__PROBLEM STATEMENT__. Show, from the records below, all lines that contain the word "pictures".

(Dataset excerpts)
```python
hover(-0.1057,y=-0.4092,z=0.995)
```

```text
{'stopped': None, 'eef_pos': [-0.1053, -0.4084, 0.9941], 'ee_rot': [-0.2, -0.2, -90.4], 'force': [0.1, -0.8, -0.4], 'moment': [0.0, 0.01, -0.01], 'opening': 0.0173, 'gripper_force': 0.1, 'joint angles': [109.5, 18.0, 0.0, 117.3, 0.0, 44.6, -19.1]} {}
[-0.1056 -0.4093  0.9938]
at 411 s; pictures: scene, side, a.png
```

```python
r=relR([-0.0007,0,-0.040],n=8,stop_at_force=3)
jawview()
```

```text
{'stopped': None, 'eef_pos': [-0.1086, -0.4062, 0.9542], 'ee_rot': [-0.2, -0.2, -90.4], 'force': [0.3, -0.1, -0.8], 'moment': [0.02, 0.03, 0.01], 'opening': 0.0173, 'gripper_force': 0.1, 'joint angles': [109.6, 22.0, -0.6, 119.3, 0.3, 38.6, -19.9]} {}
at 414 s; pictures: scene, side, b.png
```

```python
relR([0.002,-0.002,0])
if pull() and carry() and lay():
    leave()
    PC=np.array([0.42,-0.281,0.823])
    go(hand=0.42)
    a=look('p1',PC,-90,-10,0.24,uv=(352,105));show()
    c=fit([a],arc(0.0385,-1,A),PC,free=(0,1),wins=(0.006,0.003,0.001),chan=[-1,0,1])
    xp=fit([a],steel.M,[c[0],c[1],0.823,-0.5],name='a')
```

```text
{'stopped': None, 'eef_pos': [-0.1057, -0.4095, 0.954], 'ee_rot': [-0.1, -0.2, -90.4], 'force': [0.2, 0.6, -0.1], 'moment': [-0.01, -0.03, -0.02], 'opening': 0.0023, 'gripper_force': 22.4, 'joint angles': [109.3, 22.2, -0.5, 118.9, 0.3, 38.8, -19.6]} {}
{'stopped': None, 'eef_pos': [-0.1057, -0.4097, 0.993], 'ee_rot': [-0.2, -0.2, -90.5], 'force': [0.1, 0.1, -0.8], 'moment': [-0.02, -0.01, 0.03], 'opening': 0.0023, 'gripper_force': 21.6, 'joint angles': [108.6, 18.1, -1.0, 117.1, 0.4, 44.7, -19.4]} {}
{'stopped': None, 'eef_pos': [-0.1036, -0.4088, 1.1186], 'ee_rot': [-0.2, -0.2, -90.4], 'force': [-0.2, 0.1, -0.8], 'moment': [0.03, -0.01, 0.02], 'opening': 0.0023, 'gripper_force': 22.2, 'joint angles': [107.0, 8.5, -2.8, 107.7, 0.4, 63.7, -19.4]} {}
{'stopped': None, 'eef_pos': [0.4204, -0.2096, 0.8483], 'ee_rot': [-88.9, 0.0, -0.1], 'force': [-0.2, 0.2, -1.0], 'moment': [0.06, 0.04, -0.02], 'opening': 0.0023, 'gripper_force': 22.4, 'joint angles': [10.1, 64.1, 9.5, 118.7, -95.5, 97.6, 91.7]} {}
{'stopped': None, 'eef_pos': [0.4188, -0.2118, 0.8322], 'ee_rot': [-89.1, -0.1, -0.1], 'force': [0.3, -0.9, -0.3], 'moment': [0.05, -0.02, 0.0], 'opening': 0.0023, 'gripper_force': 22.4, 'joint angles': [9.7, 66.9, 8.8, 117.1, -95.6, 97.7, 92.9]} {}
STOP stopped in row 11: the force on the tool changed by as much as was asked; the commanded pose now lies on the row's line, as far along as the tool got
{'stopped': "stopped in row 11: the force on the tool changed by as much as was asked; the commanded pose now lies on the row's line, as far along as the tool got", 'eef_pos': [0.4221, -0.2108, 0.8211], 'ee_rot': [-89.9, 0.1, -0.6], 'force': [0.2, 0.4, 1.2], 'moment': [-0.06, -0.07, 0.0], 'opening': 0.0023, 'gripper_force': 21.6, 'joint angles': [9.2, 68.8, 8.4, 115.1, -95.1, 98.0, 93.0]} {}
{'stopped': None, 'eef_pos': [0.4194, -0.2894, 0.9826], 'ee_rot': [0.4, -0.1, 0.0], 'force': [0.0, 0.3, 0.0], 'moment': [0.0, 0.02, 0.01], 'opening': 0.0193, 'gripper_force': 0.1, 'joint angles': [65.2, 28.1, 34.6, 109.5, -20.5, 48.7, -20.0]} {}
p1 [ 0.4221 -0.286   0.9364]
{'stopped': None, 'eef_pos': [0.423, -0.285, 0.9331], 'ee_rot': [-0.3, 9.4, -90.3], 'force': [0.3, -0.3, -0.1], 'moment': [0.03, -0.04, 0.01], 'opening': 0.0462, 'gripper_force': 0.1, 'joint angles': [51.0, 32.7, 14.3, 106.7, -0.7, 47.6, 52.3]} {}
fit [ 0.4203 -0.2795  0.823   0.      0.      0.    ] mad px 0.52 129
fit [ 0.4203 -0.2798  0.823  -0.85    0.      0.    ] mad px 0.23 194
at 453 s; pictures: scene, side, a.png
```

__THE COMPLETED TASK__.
at 411 s; pictures: scene, side, a.png
at 414 s; pictures: scene, side, b.png
at 453 s; pictures: scene, side, a.png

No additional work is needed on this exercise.